昨年末、アマゾンがコンビニ進出!?とみんなを驚かせた、無人コンビニ ”Amazon Go(アマゾン・ゴー)”。お客さんが商品を棚から手に取ると、電子マネーにチャージされたスマートフォン内の“お財布”から代金が引かれ、また棚に戻すとチャージが解かれる仕組みで、レジがない(=従業員がいない)コンビニのようです。こちらはまだテスト段階のようですが、ニューヨークでも「無人の未来型レストラン」と最近話題になっているファストフード店があります。それはEatsa(イーツァ)という、2015年にサンフランシスコで1号目をオープン、昨年末にマンハッタンに続けて2店舗をオープンした、ベジタリアン向けのキヌアボウルのお店です。

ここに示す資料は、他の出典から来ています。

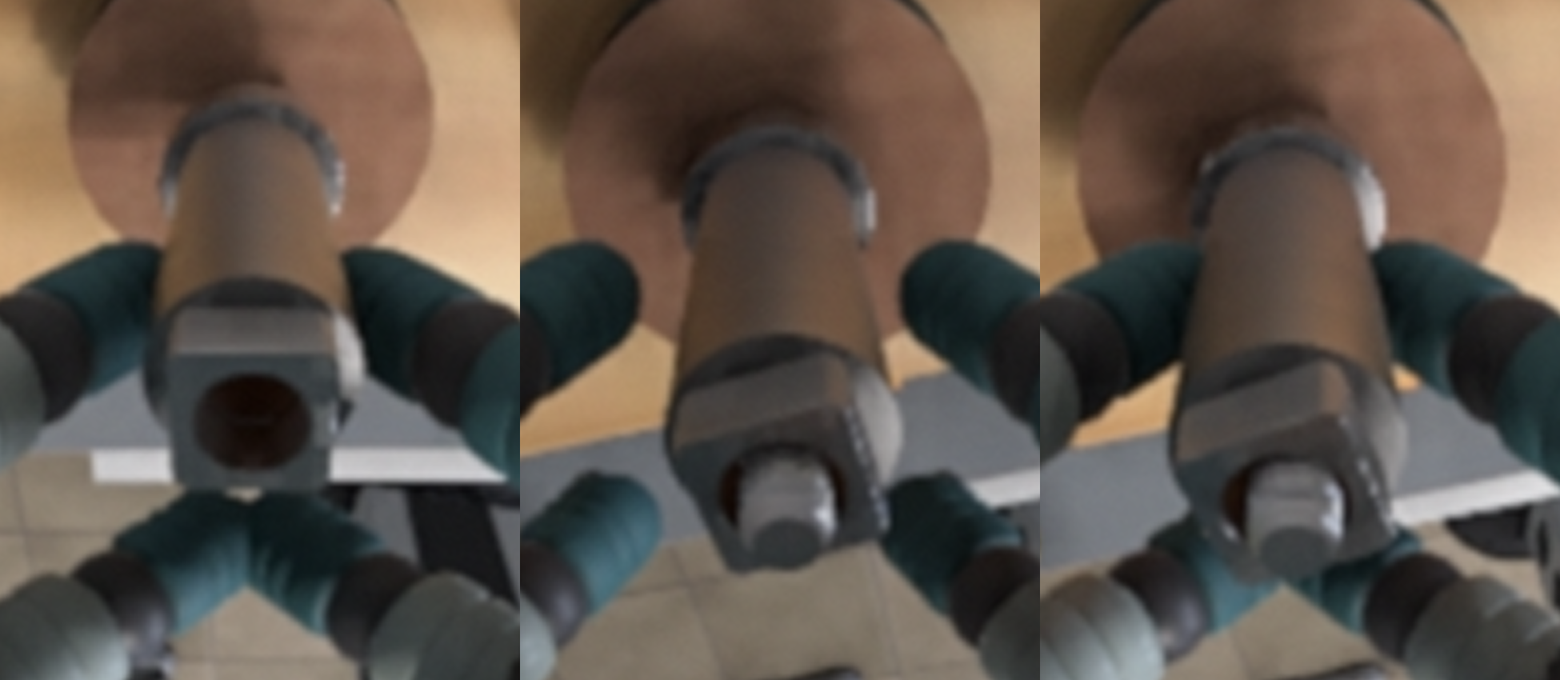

Eatsa(イーツァ)。レッドとホワイトのポップなインテリア

まずオーダーは、店内に整然と並ぶタブレットにクレジットカードを通すと、キヌアや葉もの、トッピングやソースなど、78種類からカスタマイズできるメニューが出てきます。チョイスする時間がない人向けにはレギュラーの固定メニューも8種類ほどあり、それらすべてに気になるカロリーや栄養成分が表示されています。オーダーを終えると、店内奥の大型スクリーンに自分の名前が表示され、そして3分もかからずにオーダーしたキヌアボウルが出来あがります。時間に追われるニューヨーカーたちにとっては、「長蛇の列に並ぶ必要がない!」という点がかなりハイポイントのようです。またアプリとも連携しているので、お店に行かずとも事前オーダーをすればさらに時間の節約ができます。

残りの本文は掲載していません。